Filip Calixto   |   25/08/2025 09:15
Atualizada em 25/08/2025 09:34

Extinção do PERSE abre debate sobre legalidade tributária; leia artigo

Artigo de Leonardo N. Volpatti analisa impactos da medida e questiona a legalidade do procedimento

Divulgação
Leonardo N. Volpatti é advogado com atuação especializada no setor de Turismo e eventos
Leonardo N. Volpatti é advogado com atuação especializada no setor de Turismo e eventos

A decisão da Receita Federal de extinguir o PERSE (Programa Emergencial de Retomada do Setor de Eventos) é o ponto de partida do artigo "Quando a lei é ignorada: o caso do PERSE e o risco à segurança jurídica", assinado por Leonardo N. Volpatti, advogado especializado no setor de Turismo e eventos.

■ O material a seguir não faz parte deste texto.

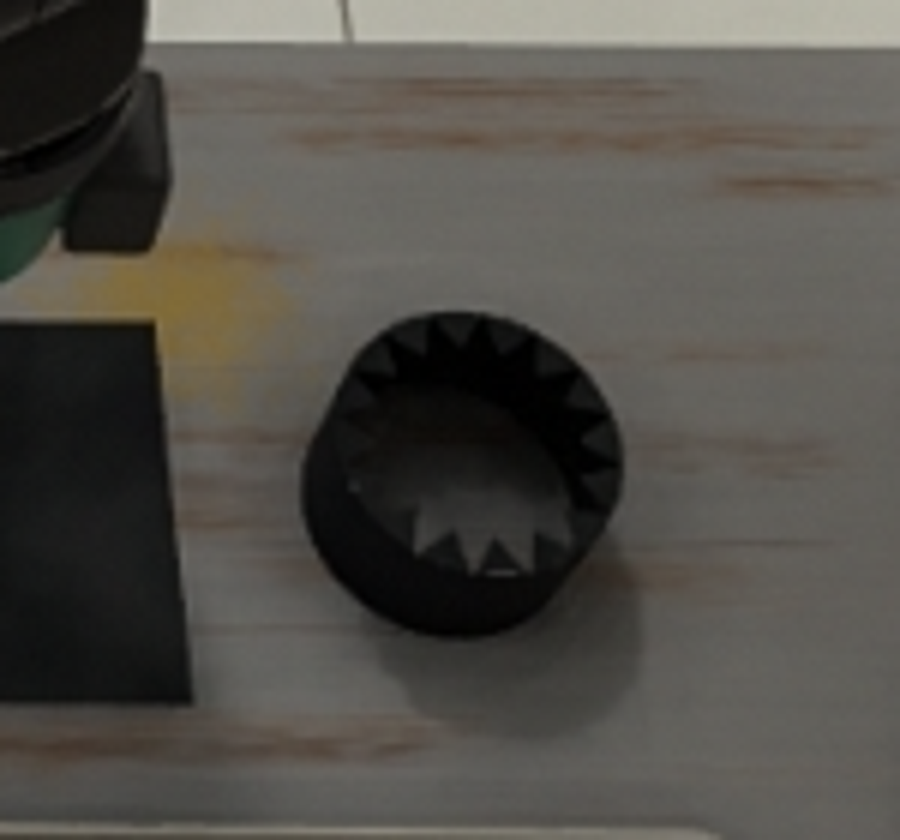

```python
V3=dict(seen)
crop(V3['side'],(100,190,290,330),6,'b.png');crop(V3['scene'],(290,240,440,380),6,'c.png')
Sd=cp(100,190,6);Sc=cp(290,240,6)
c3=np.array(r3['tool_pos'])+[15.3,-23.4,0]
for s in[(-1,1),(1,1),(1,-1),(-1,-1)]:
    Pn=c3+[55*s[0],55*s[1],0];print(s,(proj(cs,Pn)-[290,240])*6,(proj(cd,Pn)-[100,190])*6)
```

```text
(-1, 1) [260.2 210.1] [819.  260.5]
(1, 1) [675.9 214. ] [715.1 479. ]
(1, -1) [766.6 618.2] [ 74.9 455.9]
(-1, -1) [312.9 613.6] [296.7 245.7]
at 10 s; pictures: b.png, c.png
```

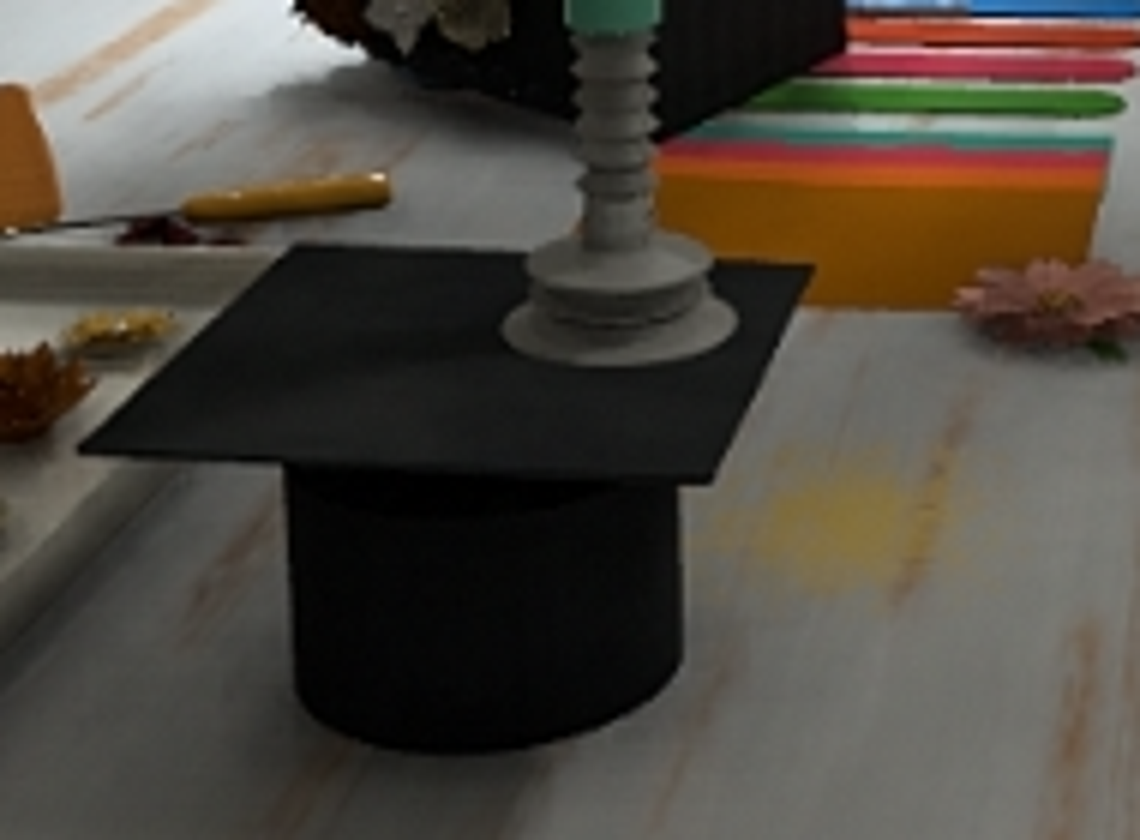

No texto, o autor sustenta que o procedimento adotado para declarar o fim do programa apresenta vícios formais e materiais, além de gerar insegurança jurídica para os contribuintes. Ele relembra precedentes do STF (Supremo Tribunal Federal) sobre a necessidade de respeitar princípios constitucionais, como a anterioridade tributária, e afirma que a extinção do benefício desconsiderou exigências previstas em lei.

Segundo Volpatti, o caso do PERSE levanta um debate mais amplo sobre os limites da atuação administrativa e a importância da preservação da legalidade e da segurança jurídica no sistema tributário brasileiro.

Leia o artigo na íntegra logo abaixo:

Quando a lei é ignorada: o caso do PERSE e o risco à segurança jurídica

A insegurança criada pela Receita Federal pode virar oportunidade para reafirmar direitos fundamentais dos contribuintes do setor

Em tempos de decisões judiciais que reconhecem o caráter arrecadatório de um tributo criado para não ser arrecadatório - como no caso do IOF -, os mais céticos podem acreditar que o direito tributário brasileiro desce ladeira abaixo na perigosa encosta da insegurança jurídica. Apesar disso, “se ainda houver juízes em Berlim” — ou em Brasília, para quem preferir —, é provável que a Súmula 544 do Supremo Tribunal Federal (STF), que estabelece que “isenções tributárias concedidas, sob condição onerosa, não podem ser livremente suprimidas”, ainda sirva de norte no julgamento do PERSE.

Se não pela via da irrevogabilidade da isenção, ao menos pela proteção constitucional da anterioridade tributária. Desde 2004, com voto pioneiro do ministro Marco Aurélio, o STF tem reiterado que benefícios fiscais não podem ser suprimidos sem respeito ao princípio da anterioridade, justamente para evitar que contribuintes sejam surpreendidos com majorações tributárias repentinas. Mais recentemente, no julgamento do Reintegra, a Corte consolidou entendimento de que a redução de benefício fiscal equivale a aumento indireto de carga tributária e, por isso, deve respeitar a anterioridade nonagesimal. A tese de repercussão geral foi clara:

“As reduções do percentual de crédito a ser apurado no REINTEGRA, assim como a revogação do benefício, ensejam a majoração indireta das contribuições para o PIS e COFINS e devem observar, quanto à sua vigência, o princípio da anterioridade nonagesimal, previsto no art. 195, § 6º, da Constituição Federal, não se lhes aplicando o princípio da anterioridade geral ou de exercício, previsto no art. 150, III, b.”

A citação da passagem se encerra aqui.